My history of disordered eating most likely isn’t entirely to blame for my gastroesophogeal reflux disease (GERD), but I’m also sure it didn’t help matters that I once habitually binged on and purged large quantities of food. Faulty esophagi run in my family — I’ve suffered from heartburn at least as early as seven years old — but I took my jalopy of an esophagus and tried to drive it up a mountain during a massive landslide.

And similarly, it’s not fun to have gastrointestinal problems when you already have a pretty strained relationship with eating.

One of the most delightful symptoms of GERD is shortness of breath following meals. Eating large meals makes me feel like I’m suffocating for a couple of hours. Eating medium-sized meals makes me feel like I’m suffocating for a couple of hours.

I have to eat small, spaced-out meals if I want to have any sort of comfort. And it kind of pisses me off. It pisses me off because I am so way past done limiting the amount of food that I eat. It pisses me off that the amount of food that makes me feel satisfied is equal to the amount of food that makes me feel like someone is holding a pillow over my face.

It doesn’t take a genius to think of all the various ways this fucks with the post-ED psyche. Is this my fault? These symptoms are relatively recent — did I deliver the death blow to my esophagus?

My body is physically forcing me to eat in a way that reminds me of the days when I dieted, when I deprived myself. This isn’t an uncommon situation for people with gastric problems. My fiance has to eat like a bird because of his Crohn’s. This way of eating is convenient for neither of us, doesn’t line up with our schedules or appetites.

But these are the cards we’re dealt, and we cope.

I, for one, have found something of a workaround.

It might sound crazy, but one of the ways I counter my stupid stomach is by drinking my nutrients. The “crazy” part comes in because I drink coldbrew coffee every day. You might be saying, “Coffee? Reflux?”, but for me, coldbrew coffee has been a godsend because it cuts down on the acid, and I drink nice dark roasts that don’t bother my stomach.
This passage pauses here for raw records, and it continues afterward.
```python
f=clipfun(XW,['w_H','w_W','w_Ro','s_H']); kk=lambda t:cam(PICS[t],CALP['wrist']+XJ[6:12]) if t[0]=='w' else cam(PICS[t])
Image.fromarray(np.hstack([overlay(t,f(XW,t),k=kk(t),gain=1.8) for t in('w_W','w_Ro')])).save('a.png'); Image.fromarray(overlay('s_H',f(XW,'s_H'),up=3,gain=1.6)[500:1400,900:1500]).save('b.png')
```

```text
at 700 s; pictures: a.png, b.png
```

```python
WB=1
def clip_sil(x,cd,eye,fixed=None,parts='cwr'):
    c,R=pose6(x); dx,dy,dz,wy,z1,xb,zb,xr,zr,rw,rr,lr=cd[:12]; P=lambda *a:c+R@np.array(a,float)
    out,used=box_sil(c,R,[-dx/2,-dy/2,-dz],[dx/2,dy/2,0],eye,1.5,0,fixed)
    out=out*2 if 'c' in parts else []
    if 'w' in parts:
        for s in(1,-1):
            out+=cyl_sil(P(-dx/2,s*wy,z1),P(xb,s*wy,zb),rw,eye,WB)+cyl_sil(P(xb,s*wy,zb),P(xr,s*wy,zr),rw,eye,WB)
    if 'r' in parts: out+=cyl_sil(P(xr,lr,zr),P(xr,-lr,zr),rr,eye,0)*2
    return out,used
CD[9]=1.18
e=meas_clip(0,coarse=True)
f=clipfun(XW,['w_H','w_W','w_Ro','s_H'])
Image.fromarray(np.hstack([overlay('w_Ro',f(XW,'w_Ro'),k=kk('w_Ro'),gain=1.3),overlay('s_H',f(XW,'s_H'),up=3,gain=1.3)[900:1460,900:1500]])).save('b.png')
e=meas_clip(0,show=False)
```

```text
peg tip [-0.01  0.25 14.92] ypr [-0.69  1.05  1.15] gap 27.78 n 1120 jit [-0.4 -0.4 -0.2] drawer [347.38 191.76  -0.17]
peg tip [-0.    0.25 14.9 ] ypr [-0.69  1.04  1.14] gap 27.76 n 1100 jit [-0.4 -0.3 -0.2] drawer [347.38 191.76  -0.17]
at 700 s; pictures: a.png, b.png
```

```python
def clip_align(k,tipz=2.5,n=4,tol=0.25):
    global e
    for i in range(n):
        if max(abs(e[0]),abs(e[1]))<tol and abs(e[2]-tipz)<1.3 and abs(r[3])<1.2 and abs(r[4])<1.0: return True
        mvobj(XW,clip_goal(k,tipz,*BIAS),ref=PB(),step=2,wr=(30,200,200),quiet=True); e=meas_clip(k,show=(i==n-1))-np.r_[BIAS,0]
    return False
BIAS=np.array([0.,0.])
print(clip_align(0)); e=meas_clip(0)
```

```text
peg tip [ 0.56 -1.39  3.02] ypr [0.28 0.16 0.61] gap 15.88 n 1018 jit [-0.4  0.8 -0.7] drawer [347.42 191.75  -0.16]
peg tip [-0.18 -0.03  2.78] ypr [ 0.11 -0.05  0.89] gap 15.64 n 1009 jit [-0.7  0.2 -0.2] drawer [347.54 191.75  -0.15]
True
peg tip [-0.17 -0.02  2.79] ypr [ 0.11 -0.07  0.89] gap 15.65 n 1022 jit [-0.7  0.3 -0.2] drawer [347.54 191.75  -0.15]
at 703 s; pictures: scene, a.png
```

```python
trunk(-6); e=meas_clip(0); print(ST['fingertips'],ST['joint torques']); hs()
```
I put a generous portion of heavy cream in my coffee, and the fat keeps me satiated without making it hard for me to breathe. I didn’t come up with this idea myself — my friend Lisa, who has stomach problems due to WLS, mentioned once that coffee drinks are a great way to get energy when you’re having problems digesting solid food. Similarly, some of my low-carb friends rave about things like bulletproof coffee, basically a very fatty, energy-rich coffee concoction using grass-fed butter.

So that’s the stopgap for now, at least until I figure out how to fix my food tube.